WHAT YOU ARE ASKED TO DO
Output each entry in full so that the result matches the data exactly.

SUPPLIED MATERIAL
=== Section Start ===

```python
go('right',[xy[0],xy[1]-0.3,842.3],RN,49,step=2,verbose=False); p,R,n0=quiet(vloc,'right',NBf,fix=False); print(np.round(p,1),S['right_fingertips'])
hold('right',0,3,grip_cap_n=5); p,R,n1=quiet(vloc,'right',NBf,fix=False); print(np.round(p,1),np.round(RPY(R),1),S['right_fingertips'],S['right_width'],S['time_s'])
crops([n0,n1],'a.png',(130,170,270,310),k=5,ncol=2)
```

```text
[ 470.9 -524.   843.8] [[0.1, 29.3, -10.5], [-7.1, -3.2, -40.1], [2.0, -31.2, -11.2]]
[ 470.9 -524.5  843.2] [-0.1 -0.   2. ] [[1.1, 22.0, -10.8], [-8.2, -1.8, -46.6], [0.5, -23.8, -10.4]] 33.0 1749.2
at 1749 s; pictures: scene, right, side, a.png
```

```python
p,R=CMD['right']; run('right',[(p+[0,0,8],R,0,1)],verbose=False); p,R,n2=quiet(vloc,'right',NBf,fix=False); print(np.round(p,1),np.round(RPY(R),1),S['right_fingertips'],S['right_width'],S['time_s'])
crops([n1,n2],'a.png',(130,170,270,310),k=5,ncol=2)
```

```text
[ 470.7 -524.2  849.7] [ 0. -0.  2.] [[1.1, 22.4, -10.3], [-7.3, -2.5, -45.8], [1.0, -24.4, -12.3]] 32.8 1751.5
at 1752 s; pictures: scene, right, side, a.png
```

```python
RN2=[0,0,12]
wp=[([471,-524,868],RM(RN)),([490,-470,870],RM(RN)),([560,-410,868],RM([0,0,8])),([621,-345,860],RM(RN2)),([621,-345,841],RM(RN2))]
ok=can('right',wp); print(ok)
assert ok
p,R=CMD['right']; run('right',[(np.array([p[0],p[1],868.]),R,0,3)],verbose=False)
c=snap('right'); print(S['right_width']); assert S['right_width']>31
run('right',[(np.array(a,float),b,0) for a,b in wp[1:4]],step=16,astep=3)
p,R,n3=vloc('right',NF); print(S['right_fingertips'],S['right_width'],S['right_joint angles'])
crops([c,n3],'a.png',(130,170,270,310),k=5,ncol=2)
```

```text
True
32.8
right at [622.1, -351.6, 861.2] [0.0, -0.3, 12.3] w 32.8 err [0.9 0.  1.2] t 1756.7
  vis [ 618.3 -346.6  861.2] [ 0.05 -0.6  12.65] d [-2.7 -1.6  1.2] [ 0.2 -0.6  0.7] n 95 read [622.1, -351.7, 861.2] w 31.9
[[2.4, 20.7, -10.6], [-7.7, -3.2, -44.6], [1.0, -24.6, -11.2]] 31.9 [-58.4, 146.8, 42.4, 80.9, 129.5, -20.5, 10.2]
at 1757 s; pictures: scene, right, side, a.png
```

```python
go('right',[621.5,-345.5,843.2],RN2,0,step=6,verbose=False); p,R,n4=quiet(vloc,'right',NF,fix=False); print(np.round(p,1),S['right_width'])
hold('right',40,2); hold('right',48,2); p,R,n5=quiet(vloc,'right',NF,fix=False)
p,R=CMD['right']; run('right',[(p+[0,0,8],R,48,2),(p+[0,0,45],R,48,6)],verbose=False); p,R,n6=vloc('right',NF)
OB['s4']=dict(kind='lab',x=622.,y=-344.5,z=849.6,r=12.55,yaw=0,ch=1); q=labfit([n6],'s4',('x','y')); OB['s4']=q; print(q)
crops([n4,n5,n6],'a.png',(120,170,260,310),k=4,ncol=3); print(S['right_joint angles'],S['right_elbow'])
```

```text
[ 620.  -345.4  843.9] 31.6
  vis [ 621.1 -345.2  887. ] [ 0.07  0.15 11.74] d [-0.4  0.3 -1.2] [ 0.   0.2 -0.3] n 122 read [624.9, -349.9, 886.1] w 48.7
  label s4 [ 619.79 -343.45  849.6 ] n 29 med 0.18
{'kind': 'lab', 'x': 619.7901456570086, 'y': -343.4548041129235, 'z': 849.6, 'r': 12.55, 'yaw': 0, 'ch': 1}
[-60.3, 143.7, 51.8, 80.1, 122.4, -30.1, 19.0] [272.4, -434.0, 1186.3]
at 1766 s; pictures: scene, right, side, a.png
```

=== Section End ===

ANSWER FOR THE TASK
```python
go('right',[xy[0],xy[1]-0.3,842.3],RN,49,step=2,verbose=False); p,R,n0=quiet(vloc,'right',NBf,fix=False); print(np.round(p,1),S['right_fingertips'])
hold('right',0,3,grip_cap_n=5); p,R,n1=quiet(vloc,'right',NBf,fix=False); print(np.round(p,1),np.round(RPY(R),1),S['right_fingertips'],S['right_width'],S['time_s'])
crops([n0,n1],'a.png',(130,170,270,310),k=5,ncol=2)
```

```text
[ 470.9 -524.   843.8] [[0.1, 29.3, -10.5], [-7.1, -3.2, -40.1], [2.0, -31.2, -11.2]]
[ 470.9 -524.5  843.2] [-0.1 -0.   2. ] [[1.1, 22.0, -10.8], [-8.2, -1.8, -46.6], [0.5, -23.8, -10.4]] 33.0 1749.2
at 1749 s; pictures: scene, right, side, a.png
```

```python
p,R=CMD['right']; run('right',[(p+[0,0,8],R,0,1)],verbose=False); p,R,n2=quiet(vloc,'right',NBf,fix=False); print(np.round(p,1),np.round(RPY(R),1),S['right_fingertips'],S['right_width'],S['time_s'])
crops([n1,n2],'a.png',(130,170,270,310),k=5,ncol=2)
```

```text
[ 470.7 -524.2  849.7] [ 0. -0.  2.] [[1.1, 22.4, -10.3], [-7.3, -2.5, -45.8], [1.0, -24.4, -12.3]] 32.8 1751.5
at 1752 s; pictures: scene, right, side, a.png
```

```python
RN2=[0,0,12]
wp=[([471,-524,868],RM(RN)),([490,-470,870],RM(RN)),([560,-410,868],RM([0,0,8])),([621,-345,860],RM(RN2)),([621,-345,841],RM(RN2))]
ok=can('right',wp); print(ok)
assert ok
p,R=CMD['right']; run('right',[(np.array([p[0],p[1],868.]),R,0,3)],verbose=False)
c=snap('right'); print(S['right_width']); assert S['right_width']>31
run('right',[(np.array(a,float),b,0) for a,b in wp[1:4]],step=16,astep=3)
p,R,n3=vloc('right',NF); print(S['right_fingertips'],S['right_width'],S['right_joint angles'])
crops([c,n3],'a.png',(130,170,270,310),k=5,ncol=2)
```

```text
True
32.8
right at [622.1, -351.6, 861.2] [0.0, -0.3, 12.3] w 32.8 err [0.9 0.  1.2] t 1756.7
  vis [ 618.3 -346.6  861.2] [ 0.05 -0.6  12.65] d [-2.7 -1.6  1.2] [ 0.2 -0.6  0.7] n 95 read [622.1, -351.7, 861.2] w 31.9
[[2.4, 20.7, -10.6], [-7.7, -3.2, -44.6], [1.0, -24.6, -11.2]] 31.9 [-58.4, 146.8, 42.4, 80.9, 129.5, -20.5, 10.2]
at 1757 s; pictures: scene, right, side, a.png
```

```python
go('right',[621.5,-345.5,843.2],RN2,0,step=6,verbose=False); p,R,n4=quiet(vloc,'right',NF,fix=False); print(np.round(p,1),S['right_width'])
hold('right',40,2); hold('right',48,2); p,R,n5=quiet(vloc,'right',NF,fix=False)
p,R=CMD['right']; run('right',[(p+[0,0,8],R,48,2),(p+[0,0,45],R,48,6)],verbose=False); p,R,n6=vloc('right',NF)
OB['s4']=dict(kind='lab',x=622.,y=-344.5,z=849.6,r=12.55,yaw=0,ch=1); q=labfit([n6],'s4',('x','y')); OB['s4']=q; print(q)
crops([n4,n5,n6],'a.png',(120,170,260,310),k=4,ncol=3); print(S['right_joint angles'],S['right_elbow'])
```

```text
[ 620.  -345.4  843.9] 31.6
  vis [ 621.1 -345.2  887. ] [ 0.07  0.15 11.74] d [-0.4  0.3 -1.2] [ 0.   0.2 -0.3] n 122 read [624.9, -349.9, 886.1] w 48.7
  label s4 [ 619.79 -343.45  849.6 ] n 29 med 0.18
{'kind': 'lab', 'x': 619.7901456570086, 'y': -343.4548041129235, 'z': 849.6, 'r': 12.55, 'yaw': 0, 'ch': 1}
[-60.3, 143.7, 51.8, 80.1, 122.4, -30.1, 19.0] [272.4, -434.0, 1186.3]
at 1766 s; pictures: scene, right, side, a.png
```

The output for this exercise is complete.